Extinction risk in natural populations depends on stochastic factors that affect individuals, and is estimated by incorporating such factors into stochastic models. Stochasticity can be put into four categories, including the probabilistic nature of birth and death at the level of individuals (demographic stochasticity), variation in population-level birth and death rates among times or locations (environmental stochasticity), the sex of individuals, and variation in vital rates among individuals within a population (demographic heterogeneity). Mechanistic stochastic models that include all of these factors have not previously been developed to examine their combined effects on extinction risk.
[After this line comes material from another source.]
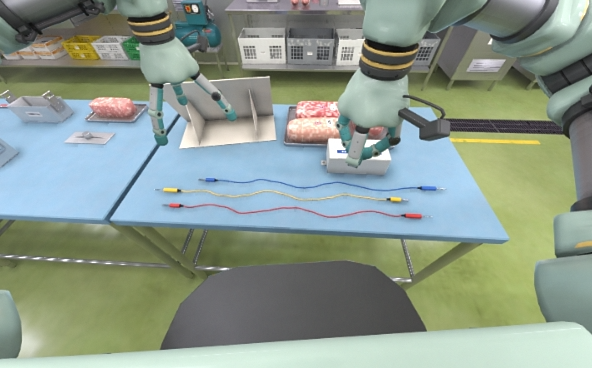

We derive a family of stochastic Ricker models with different combinations of all these stochastic factors.
Results/Conclusions

We show that extinction risk depends strongly on the combination of factors that contribute to stochasticity. Further, we show that only with the full stochastic model can the relative importance of environmental and demographic variability, and therefore extinction risk, be correctly determined from data. Using the full model we find that demographic sources of stochasticity are the prominent cause of variability in a laboratory population of Tribolium, while using only the standard simpler models would lead to the erroneous conclusion that environmental variability dominates. Our results demonstrate that current estimates of extinction risk for natural populations could be underestimated by orders of magnitude because variability has mistakenly been attributed to the environment rather than the demographic factors described here that entail much higher extinction risk for the same variability level.